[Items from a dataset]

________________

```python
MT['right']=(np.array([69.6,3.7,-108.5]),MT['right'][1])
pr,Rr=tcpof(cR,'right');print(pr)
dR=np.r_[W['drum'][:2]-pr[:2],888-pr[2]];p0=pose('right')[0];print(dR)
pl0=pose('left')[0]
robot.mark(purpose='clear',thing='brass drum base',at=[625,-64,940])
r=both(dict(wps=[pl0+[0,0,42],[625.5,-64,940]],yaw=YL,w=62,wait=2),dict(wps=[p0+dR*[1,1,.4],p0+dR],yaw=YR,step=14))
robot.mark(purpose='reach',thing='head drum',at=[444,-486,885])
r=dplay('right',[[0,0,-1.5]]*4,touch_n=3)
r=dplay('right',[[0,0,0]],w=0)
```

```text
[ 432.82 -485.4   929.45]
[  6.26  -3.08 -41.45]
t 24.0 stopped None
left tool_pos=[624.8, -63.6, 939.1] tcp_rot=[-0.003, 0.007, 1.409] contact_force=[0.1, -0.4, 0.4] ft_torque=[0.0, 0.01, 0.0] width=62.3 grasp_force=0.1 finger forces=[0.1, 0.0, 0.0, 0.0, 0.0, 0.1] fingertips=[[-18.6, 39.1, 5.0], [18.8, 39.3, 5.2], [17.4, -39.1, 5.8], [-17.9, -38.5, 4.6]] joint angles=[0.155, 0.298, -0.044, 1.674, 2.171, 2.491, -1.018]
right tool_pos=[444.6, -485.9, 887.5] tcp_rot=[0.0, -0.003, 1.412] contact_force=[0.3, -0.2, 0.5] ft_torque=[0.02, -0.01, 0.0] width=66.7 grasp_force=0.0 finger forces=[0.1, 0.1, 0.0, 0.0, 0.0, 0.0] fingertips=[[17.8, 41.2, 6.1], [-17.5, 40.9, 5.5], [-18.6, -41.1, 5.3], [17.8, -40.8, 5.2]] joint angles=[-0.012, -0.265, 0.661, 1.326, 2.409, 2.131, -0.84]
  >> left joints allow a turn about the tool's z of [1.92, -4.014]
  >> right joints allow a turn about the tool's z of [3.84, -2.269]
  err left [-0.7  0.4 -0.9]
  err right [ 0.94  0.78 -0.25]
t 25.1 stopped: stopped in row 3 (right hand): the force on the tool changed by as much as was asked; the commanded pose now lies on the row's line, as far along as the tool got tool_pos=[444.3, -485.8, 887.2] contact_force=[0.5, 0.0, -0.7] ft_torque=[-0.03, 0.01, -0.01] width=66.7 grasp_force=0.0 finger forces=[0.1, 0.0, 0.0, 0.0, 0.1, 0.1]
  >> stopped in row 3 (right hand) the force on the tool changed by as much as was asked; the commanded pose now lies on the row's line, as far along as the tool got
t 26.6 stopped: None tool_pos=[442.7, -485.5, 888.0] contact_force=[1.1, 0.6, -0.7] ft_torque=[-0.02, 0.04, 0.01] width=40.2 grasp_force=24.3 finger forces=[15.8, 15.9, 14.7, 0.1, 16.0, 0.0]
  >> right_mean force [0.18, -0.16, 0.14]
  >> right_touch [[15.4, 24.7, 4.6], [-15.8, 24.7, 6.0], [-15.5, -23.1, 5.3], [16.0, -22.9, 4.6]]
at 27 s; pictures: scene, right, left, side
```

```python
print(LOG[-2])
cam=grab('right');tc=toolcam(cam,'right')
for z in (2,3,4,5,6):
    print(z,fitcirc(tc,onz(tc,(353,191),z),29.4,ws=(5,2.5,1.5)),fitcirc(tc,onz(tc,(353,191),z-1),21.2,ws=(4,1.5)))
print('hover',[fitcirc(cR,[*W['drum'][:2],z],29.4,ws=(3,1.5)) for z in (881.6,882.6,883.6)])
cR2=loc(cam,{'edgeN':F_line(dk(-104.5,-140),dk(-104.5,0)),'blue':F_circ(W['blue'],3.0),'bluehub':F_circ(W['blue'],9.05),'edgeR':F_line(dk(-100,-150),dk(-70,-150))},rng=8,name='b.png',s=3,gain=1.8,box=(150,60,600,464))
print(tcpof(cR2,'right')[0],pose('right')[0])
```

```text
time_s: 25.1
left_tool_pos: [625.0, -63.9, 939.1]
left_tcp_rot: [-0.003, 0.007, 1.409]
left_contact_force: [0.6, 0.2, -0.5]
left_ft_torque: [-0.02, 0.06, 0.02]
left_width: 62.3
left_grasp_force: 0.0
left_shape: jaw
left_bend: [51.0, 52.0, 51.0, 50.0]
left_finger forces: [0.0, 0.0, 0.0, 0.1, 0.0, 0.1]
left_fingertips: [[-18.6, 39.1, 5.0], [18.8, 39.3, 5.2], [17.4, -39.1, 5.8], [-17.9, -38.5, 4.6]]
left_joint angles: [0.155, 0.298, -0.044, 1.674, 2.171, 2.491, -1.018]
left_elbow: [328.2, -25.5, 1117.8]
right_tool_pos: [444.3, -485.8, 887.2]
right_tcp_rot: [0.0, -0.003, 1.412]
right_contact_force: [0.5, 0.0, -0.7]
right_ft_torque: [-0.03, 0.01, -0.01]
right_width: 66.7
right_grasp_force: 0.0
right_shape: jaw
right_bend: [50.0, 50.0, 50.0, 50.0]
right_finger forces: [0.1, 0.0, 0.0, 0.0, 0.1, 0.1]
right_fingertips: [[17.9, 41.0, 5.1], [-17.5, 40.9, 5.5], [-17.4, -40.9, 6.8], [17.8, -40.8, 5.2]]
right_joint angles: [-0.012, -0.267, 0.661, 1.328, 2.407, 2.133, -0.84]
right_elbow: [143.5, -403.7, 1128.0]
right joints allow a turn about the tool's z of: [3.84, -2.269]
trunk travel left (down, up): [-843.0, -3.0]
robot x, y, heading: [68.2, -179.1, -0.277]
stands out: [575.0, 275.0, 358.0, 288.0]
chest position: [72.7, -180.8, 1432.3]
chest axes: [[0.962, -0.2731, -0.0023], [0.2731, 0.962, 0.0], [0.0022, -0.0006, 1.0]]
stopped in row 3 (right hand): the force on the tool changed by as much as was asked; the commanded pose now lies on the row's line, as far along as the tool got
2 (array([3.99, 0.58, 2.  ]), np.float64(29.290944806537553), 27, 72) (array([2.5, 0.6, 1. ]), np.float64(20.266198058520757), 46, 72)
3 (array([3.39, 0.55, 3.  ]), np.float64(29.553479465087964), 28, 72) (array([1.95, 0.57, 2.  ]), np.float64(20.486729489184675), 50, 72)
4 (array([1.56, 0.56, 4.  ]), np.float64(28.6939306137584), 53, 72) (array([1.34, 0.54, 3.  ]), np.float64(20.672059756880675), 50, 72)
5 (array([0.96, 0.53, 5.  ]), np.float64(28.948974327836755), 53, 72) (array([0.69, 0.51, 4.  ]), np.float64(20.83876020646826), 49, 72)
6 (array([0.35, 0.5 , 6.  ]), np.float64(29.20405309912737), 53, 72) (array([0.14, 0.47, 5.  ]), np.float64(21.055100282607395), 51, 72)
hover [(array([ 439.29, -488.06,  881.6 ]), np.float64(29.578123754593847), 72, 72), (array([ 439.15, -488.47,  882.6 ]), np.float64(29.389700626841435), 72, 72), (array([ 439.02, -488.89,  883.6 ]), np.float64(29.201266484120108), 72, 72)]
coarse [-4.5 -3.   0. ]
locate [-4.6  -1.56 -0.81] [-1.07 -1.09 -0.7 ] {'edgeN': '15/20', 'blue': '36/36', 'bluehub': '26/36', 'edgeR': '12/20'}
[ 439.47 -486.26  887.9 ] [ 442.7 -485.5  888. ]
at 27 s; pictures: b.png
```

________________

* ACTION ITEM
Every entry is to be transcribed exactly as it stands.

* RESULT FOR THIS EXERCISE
```python
MT['right']=(np.array([69.6,3.7,-108.5]),MT['right'][1])
pr,Rr=tcpof(cR,'right');print(pr)
dR=np.r_[W['drum'][:2]-pr[:2],888-pr[2]];p0=pose('right')[0];print(dR)
pl0=pose('left')[0]
robot.mark(purpose='clear',thing='brass drum base',at=[625,-64,940])
r=both(dict(wps=[pl0+[0,0,42],[625.5,-64,940]],yaw=YL,w=62,wait=2),dict(wps=[p0+dR*[1,1,.4],p0+dR],yaw=YR,step=14))
robot.mark(purpose='reach',thing='head drum',at=[444,-486,885])
r=dplay('right',[[0,0,-1.5]]*4,touch_n=3)
r=dplay('right',[[0,0,0]],w=0)
```

```text
[ 432.82 -485.4   929.45]
[  6.26  -3.08 -41.45]
t 24.0 stopped None
left tool_pos=[624.8, -63.6, 939.1] tcp_rot=[-0.003, 0.007, 1.409] contact_force=[0.1, -0.4, 0.4] ft_torque=[0.0, 0.01, 0.0] width=62.3 grasp_force=0.1 finger forces=[0.1, 0.0, 0.0, 0.0, 0.0, 0.1] fingertips=[[-18.6, 39.1, 5.0], [18.8, 39.3, 5.2], [17.4, -39.1, 5.8], [-17.9, -38.5, 4.6]] joint angles=[0.155, 0.298, -0.044, 1.674, 2.171, 2.491, -1.018]
right tool_pos=[444.6, -485.9, 887.5] tcp_rot=[0.0, -0.003, 1.412] contact_force=[0.3, -0.2, 0.5] ft_torque=[0.02, -0.01, 0.0] width=66.7 grasp_force=0.0 finger forces=[0.1, 0.1, 0.0, 0.0, 0.0, 0.0] fingertips=[[17.8, 41.2, 6.1], [-17.5, 40.9, 5.5], [-18.6, -41.1, 5.3], [17.8, -40.8, 5.2]] joint angles=[-0.012, -0.265, 0.661, 1.326, 2.409, 2.131, -0.84]
  >> left joints allow a turn about the tool's z of [1.92, -4.014]
  >> right joints allow a turn about the tool's z of [3.84, -2.269]
  err left [-0.7  0.4 -0.9]
  err right [ 0.94  0.78 -0.25]
t 25.1 stopped: stopped in row 3 (right hand): the force on the tool changed by as much as was asked; the commanded pose now lies on the row's line, as far along as the tool got tool_pos=[444.3, -485.8, 887.2] contact_force=[0.5, 0.0, -0.7] ft_torque=[-0.03, 0.01, -0.01] width=66.7 grasp_force=0.0 finger forces=[0.1, 0.0, 0.0, 0.0, 0.1, 0.1]
  >> stopped in row 3 (right hand) the force on the tool changed by as much as was asked; the commanded pose now lies on the row's line, as far along as the tool got
t 26.6 stopped: None tool_pos=[442.7, -485.5, 888.0] contact_force=[1.1, 0.6, -0.7] ft_torque=[-0.02, 0.04, 0.01] width=40.2 grasp_force=24.3 finger forces=[15.8, 15.9, 14.7, 0.1, 16.0, 0.0]
  >> right_mean force [0.18, -0.16, 0.14]
  >> right_touch [[15.4, 24.7, 4.6], [-15.8, 24.7, 6.0], [-15.5, -23.1, 5.3], [16.0, -22.9, 4.6]]
at 27 s; pictures: scene, right, left, side
```

```python
print(LOG[-2])
cam=grab('right');tc=toolcam(cam,'right')
for z in (2,3,4,5,6):
    print(z,fitcirc(tc,onz(tc,(353,191),z),29.4,ws=(5,2.5,1.5)),fitcirc(tc,onz(tc,(353,191),z-1),21.2,ws=(4,1.5)))
print('hover',[fitcirc(cR,[*W['drum'][:2],z],29.4,ws=(3,1.5)) for z in (881.6,882.6,883.6)])
cR2=loc(cam,{'edgeN':F_line(dk(-104.5,-140),dk(-104.5,0)),'blue':F_circ(W['blue'],3.0),'bluehub':F_circ(W['blue'],9.05),'edgeR':F_line(dk(-100,-150),dk(-70,-150))},rng=8,name='b.png',s=3,gain=1.8,box=(150,60,600,464))
print(tcpof(cR2,'right')[0],pose('right')[0])
```

```text
time_s: 25.1
left_tool_pos: [625.0, -63.9, 939.1]
left_tcp_rot: [-0.003, 0.007, 1.409]
left_contact_force: [0.6, 0.2, -0.5]
left_ft_torque: [-0.02, 0.06, 0.02]
left_width: 62.3
left_grasp_force: 0.0
left_shape: jaw
left_bend: [51.0, 52.0, 51.0, 50.0]
left_finger forces: [0.0, 0.0, 0.0, 0.1, 0.0, 0.1]
left_fingertips: [[-18.6, 39.1, 5.0], [18.8, 39.3, 5.2], [17.4, -39.1, 5.8], [-17.9, -38.5, 4.6]]
left_joint angles: [0.155, 0.298, -0.044, 1.674, 2.171, 2.491, -1.018]
left_elbow: [328.2, -25.5, 1117.8]
right_tool_pos: [444.3, -485.8, 887.2]
right_tcp_rot: [0.0, -0.003, 1.412]
right_contact_force: [0.5, 0.0, -0.7]
right_ft_torque: [-0.03, 0.01, -0.01]
right_width: 66.7
right_grasp_force: 0.0
right_shape: jaw
right_bend: [50.0, 50.0, 50.0, 50.0]
right_finger forces: [0.1, 0.0, 0.0, 0.0, 0.1, 0.1]
right_fingertips: [[17.9, 41.0, 5.1], [-17.5, 40.9, 5.5], [-17.4, -40.9, 6.8], [17.8, -40.8, 5.2]]
right_joint angles: [-0.012, -0.267, 0.661, 1.328, 2.407, 2.133, -0.84]
right_elbow: [143.5, -403.7, 1128.0]
right joints allow a turn about the tool's z of: [3.84, -2.269]
trunk travel left (down, up): [-843.0, -3.0]
robot x, y, heading: [68.2, -179.1, -0.277]
stands out: [575.0, 275.0, 358.0, 288.0]
chest position: [72.7, -180.8, 1432.3]
chest axes: [[0.962, -0.2731, -0.0023], [0.2731, 0.962, 0.0], [0.0022, -0.0006, 1.0]]
stopped in row 3 (right hand): the force on the tool changed by as much as was asked; the commanded pose now lies on the row's line, as far along as the tool got
2 (array([3.99, 0.58, 2.  ]), np.float64(29.290944806537553), 27, 72) (array([2.5, 0.6, 1. ]), np.float64(20.266198058520757), 46, 72)
3 (array([3.39, 0.55, 3.  ]), np.float64(29.553479465087964), 28, 72) (array([1.95, 0.57, 2.  ]), np.float64(20.486729489184675), 50, 72)
4 (array([1.56, 0.56, 4.  ]), np.float64(28.6939306137584), 53, 72) (array([1.34, 0.54, 3.  ]), np.float64(20.672059756880675), 50, 72)
5 (array([0.96, 0.53, 5.  ]), np.float64(28.948974327836755), 53, 72) (array([0.69, 0.51, 4.  ]), np.float64(20.83876020646826), 49, 72)
6 (array([0.35, 0.5 , 6.  ]), np.float64(29.20405309912737), 53, 72) (array([0.14, 0.47, 5.  ]), np.float64(21.055100282607395), 51, 72)
hover [(array([ 439.29, -488.06,  881.6 ]), np.float64(29.578123754593847), 72, 72), (array([ 439.15, -488.47,  882.6 ]), np.float64(29.389700626841435), 72, 72), (array([ 439.02, -488.89,  883.6 ]), np.float64(29.201266484120108), 72, 72)]
coarse [-4.5 -3.   0. ]
locate [-4.6  -1.56 -0.81] [-1.07 -1.09 -0.7 ] {'edgeN': '15/20', 'blue': '36/36', 'bluehub': '26/36', 'edgeR': '12/20'}
[ 439.47 -486.26  887.9 ] [ 442.7 -485.5  888. ]
at 27 s; pictures: b.png
```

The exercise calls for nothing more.